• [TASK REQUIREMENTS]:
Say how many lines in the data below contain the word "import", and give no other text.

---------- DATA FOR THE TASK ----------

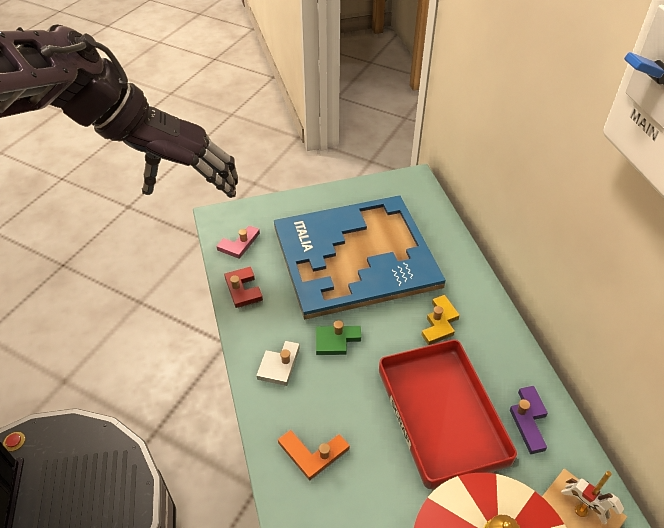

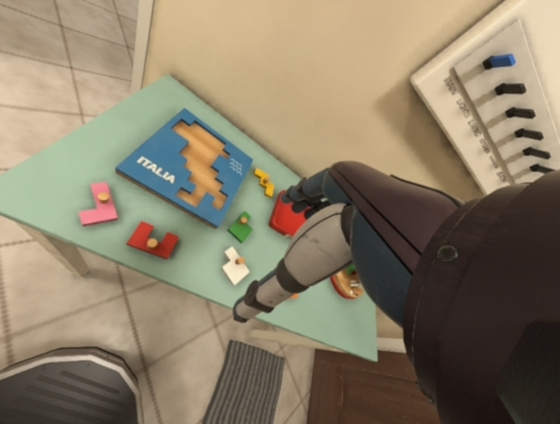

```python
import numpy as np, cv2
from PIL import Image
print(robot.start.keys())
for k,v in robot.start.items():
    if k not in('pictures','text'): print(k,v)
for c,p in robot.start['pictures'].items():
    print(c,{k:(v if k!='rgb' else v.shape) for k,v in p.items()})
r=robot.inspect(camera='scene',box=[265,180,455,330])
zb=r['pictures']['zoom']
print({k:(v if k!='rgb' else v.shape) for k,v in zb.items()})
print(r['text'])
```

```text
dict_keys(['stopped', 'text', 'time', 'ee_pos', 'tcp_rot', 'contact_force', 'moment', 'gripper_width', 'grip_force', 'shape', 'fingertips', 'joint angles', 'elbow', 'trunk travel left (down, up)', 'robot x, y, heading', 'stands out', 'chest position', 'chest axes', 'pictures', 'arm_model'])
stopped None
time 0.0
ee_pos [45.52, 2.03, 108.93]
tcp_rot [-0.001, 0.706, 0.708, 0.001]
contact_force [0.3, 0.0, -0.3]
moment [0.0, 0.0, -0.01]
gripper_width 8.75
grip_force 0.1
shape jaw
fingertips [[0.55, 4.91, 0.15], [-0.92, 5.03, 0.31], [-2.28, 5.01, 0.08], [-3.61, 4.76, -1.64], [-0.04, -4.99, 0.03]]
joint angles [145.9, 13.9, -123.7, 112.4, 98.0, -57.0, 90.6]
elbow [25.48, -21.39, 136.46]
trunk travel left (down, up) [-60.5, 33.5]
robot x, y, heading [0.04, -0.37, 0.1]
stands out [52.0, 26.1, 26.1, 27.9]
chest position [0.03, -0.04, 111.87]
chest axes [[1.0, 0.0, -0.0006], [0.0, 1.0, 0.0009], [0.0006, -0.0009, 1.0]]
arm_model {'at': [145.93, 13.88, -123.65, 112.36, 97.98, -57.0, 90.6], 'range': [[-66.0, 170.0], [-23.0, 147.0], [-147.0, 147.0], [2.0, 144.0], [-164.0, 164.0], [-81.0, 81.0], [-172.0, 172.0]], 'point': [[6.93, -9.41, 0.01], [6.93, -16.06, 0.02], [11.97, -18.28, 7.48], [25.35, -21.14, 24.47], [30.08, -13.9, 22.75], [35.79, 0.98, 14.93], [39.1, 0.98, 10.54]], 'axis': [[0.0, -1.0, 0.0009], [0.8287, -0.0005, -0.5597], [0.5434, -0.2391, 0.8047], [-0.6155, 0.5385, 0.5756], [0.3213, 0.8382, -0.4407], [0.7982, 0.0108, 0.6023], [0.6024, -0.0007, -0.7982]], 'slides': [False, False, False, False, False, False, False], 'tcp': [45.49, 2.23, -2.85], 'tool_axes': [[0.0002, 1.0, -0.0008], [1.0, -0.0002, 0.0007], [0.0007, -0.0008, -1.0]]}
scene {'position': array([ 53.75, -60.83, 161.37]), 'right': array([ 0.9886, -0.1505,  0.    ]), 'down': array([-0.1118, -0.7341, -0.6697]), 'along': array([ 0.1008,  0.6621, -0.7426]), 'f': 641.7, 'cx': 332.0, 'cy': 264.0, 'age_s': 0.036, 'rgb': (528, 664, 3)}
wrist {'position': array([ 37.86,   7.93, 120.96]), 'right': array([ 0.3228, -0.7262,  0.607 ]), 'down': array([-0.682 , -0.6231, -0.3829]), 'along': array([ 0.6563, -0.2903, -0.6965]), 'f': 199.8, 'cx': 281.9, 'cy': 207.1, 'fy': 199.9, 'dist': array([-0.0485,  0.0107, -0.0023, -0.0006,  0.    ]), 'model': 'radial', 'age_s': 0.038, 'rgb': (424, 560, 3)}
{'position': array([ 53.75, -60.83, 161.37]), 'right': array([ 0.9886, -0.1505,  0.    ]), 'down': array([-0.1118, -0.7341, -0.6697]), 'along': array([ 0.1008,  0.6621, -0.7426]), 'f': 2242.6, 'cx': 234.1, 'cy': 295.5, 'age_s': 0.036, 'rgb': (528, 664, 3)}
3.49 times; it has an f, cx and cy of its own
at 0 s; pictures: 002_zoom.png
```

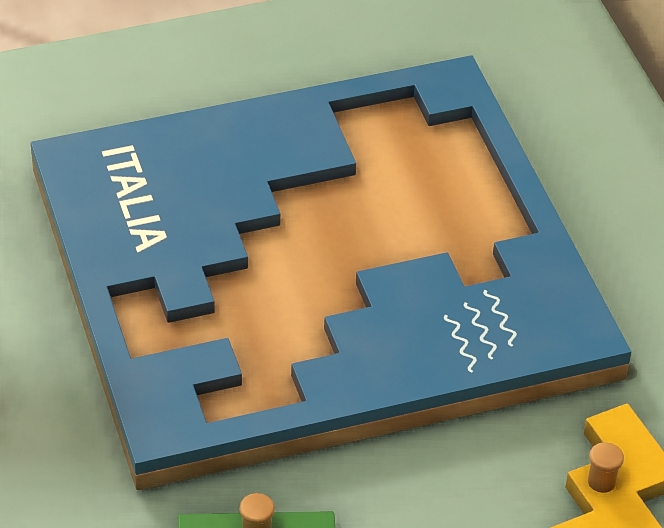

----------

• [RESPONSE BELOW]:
2